Услышав это, двойник Первого посмотрел на меня, и все зааплодировали.

Я испугался и оглянулся. Я не знал, кому они аплодируют. Но они все уставились на меня, и Галина Борисовна тоже не сводила с меня темных глаз, не моргающих, упоенных, ждущих. Вот-вот, ожидал я, все кончится. Вот-вот, ожидал я, Галина Борисовна скажет: «…теперь спать», — и застегнет все свои крючки. Вот-вот Первый (или его двойник, без разницы) опомнится и заорет на меня: «Урод! Стены пачкаешь?».

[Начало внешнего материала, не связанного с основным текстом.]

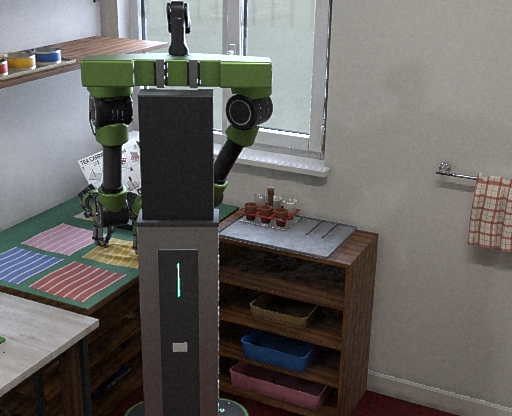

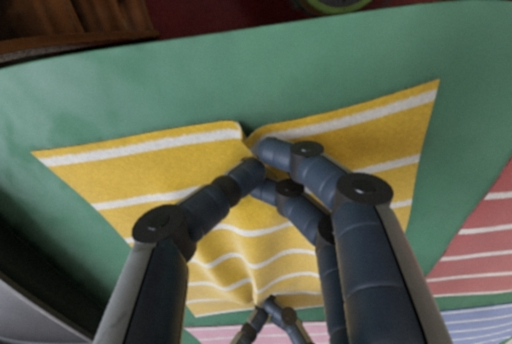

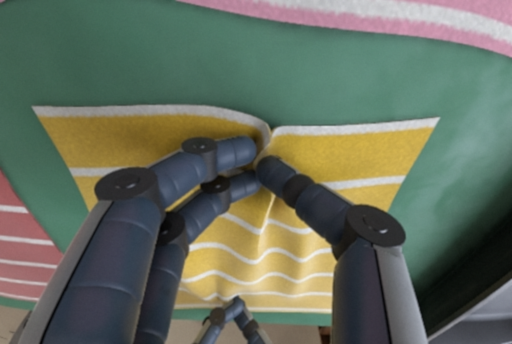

Но мой костюм (совсем простой) Первого успокоил. И руки у меня были простые, не художественные. К тому же Галина Борисовна не переставая, как все, аплодировать, постаралась разъяснить, указывая на меня: «Он, он это… Кривосудов-Трегубов… Пантелей… Молодой, талантливый… „Солнце земное“ светом пронизано… Его, его работа…».

— Пантелей?

Первый преобразился.

Круглое багровое лицо Первого приняло почти нормальный цвет.

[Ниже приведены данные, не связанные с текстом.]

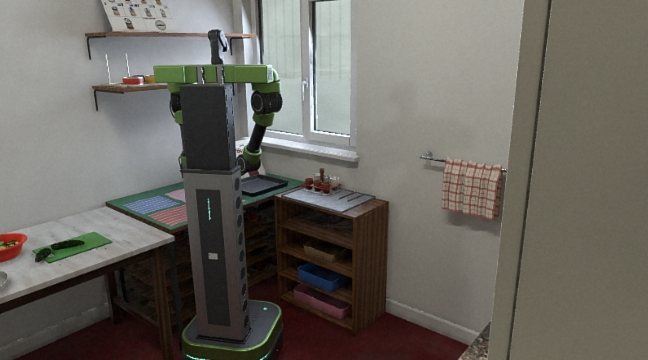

Быстро и энергично, на глазах видных ученых, медиков и инженеров-механиков областной Сельхозтехники он перегнулся через стол, повалив пару фужеров, и сильными короткими конечностями обхватил меня.

— Пантелей!

От него дохнуло водкой и копченостями, может, салом.

— Пантелей… Пантелей…

Я не понимал, почему он это повторяет.

И не знал, имею ли право ответно обнять Первого, пусть даже и двойника, только чувствовал, чувствовал, ужасно сильно чувствовал, как Первый (или его двойник) похлопывает меня по мгновенно вспотевшей спине, а потом, еще раз притянув к себе через стол, он крепко поцеловал меня в губы. Позже Галина Борисовна ревниво объяснила мне, что целоваться за столом — это так принято, это хорошая партийная привычка, как бы знак чести, признания, но сама она никогда в мои губы так не впивалась.

Первый жадно смотрел на «Солнце земное».

Он смотрел с каким-то странным узнающим выражением, а потом так же внезапно и энергично во второй раз перегнулся над посудой, над разносолами и закусками и крепко в губы поцеловал меня. Галина Борисовна за чужими спинами аж зубами скрипнула.

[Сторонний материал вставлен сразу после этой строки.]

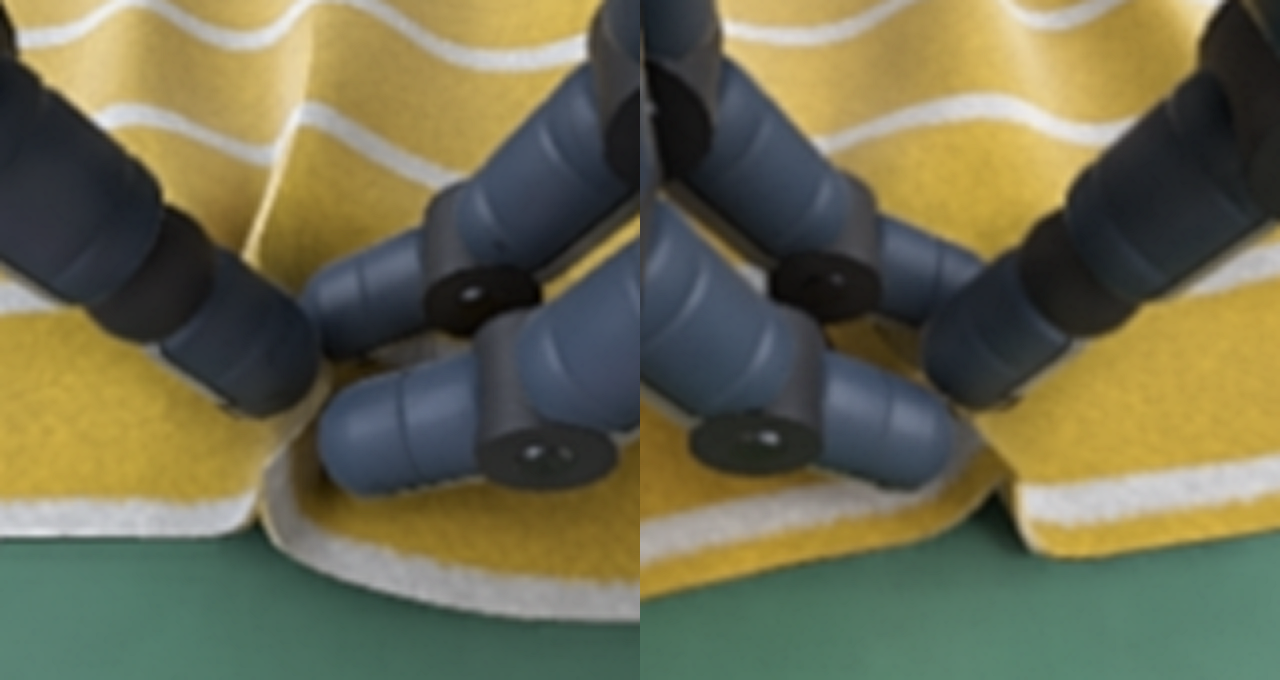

— Пантелей… Не Эрнст… Сразу видно! — радостно повторял двойник Первого, не отрывая глаз от моей фанерки. И всем корпусом, мощно, как кабан, повернулся к видным ученым, медикам и инженерам-механикам областной Сельхозтехники. — Здоровый корень на всем дереве скажется!

После таких слов моя лепешка всем показалась бархатной.